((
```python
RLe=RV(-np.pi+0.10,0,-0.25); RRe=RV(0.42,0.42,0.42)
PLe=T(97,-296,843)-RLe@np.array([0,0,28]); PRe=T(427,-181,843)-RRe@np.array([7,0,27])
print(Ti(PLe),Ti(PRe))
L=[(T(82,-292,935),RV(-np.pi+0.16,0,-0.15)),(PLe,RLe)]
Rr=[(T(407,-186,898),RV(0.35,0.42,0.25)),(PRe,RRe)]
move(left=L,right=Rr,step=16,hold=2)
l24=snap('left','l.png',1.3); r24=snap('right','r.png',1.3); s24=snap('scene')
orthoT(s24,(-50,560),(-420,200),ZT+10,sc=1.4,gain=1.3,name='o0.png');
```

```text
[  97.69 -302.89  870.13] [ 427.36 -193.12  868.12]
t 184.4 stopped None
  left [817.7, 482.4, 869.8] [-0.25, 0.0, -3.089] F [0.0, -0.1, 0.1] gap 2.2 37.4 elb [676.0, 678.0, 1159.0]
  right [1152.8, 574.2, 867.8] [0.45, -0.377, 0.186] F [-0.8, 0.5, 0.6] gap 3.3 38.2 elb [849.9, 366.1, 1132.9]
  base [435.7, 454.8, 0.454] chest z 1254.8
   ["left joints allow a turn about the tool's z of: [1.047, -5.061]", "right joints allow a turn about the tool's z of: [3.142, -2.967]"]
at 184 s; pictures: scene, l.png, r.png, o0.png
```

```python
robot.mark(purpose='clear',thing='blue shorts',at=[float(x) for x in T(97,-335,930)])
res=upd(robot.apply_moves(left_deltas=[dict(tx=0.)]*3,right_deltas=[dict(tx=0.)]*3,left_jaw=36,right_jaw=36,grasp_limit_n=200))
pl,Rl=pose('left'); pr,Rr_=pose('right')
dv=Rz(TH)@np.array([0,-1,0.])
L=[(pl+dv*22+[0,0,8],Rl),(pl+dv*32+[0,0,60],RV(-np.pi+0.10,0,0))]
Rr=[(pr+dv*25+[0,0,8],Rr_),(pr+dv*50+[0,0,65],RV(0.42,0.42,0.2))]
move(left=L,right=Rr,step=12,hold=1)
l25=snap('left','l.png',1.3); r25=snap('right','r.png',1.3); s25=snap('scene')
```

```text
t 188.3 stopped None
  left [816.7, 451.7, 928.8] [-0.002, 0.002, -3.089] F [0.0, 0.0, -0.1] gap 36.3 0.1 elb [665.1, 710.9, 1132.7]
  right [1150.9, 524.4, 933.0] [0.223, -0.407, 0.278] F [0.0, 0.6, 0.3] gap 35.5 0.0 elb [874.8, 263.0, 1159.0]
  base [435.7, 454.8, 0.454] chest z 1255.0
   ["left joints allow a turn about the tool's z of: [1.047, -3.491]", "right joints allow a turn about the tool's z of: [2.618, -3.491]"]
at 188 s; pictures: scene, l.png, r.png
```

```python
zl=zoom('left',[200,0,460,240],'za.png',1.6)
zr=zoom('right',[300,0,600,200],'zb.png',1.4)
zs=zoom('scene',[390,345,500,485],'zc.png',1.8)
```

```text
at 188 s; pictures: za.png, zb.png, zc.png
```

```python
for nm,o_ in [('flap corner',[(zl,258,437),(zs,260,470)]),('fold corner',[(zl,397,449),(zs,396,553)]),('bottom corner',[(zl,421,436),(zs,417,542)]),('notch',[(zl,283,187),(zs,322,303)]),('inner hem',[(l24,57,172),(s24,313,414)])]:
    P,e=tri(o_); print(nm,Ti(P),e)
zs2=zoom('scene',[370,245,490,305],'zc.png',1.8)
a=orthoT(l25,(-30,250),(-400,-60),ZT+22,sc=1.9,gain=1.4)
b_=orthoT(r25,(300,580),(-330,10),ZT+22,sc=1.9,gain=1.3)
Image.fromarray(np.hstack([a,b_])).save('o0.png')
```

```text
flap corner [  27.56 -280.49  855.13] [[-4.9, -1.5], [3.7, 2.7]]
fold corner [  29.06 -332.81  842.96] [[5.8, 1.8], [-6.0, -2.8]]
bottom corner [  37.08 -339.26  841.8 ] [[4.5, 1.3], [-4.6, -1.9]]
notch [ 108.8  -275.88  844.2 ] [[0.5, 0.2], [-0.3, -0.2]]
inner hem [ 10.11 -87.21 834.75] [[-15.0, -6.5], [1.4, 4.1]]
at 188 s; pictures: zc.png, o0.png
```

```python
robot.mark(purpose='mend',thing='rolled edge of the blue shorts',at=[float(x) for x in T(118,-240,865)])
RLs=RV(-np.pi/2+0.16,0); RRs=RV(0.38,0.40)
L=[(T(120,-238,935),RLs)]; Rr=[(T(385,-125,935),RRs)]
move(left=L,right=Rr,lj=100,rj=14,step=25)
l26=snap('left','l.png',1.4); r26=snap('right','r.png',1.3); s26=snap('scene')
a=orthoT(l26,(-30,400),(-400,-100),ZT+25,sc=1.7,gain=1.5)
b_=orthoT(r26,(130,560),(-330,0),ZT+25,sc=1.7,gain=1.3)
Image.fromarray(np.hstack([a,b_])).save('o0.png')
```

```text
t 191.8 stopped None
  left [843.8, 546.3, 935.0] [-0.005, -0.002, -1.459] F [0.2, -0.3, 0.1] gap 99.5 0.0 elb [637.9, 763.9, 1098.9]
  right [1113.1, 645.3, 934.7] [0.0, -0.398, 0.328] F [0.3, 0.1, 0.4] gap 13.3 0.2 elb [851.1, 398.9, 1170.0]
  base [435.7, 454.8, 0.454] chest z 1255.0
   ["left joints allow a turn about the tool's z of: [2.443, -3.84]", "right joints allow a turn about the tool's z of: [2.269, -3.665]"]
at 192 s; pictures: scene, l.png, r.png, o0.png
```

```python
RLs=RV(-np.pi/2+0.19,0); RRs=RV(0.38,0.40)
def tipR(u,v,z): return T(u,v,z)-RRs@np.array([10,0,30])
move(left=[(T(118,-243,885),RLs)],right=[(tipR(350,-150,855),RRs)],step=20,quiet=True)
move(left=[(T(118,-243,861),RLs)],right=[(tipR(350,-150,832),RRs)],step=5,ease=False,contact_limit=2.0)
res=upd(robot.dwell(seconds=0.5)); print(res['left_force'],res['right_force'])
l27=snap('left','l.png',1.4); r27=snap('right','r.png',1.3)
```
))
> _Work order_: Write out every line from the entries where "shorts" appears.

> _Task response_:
robot.mark(purpose='clear',thing='blue shorts',at=[float(x) for x in T(97,-335,930)])
robot.mark(purpose='mend',thing='rolled edge of the blue shorts',at=[float(x) for x in T(118,-240,865)])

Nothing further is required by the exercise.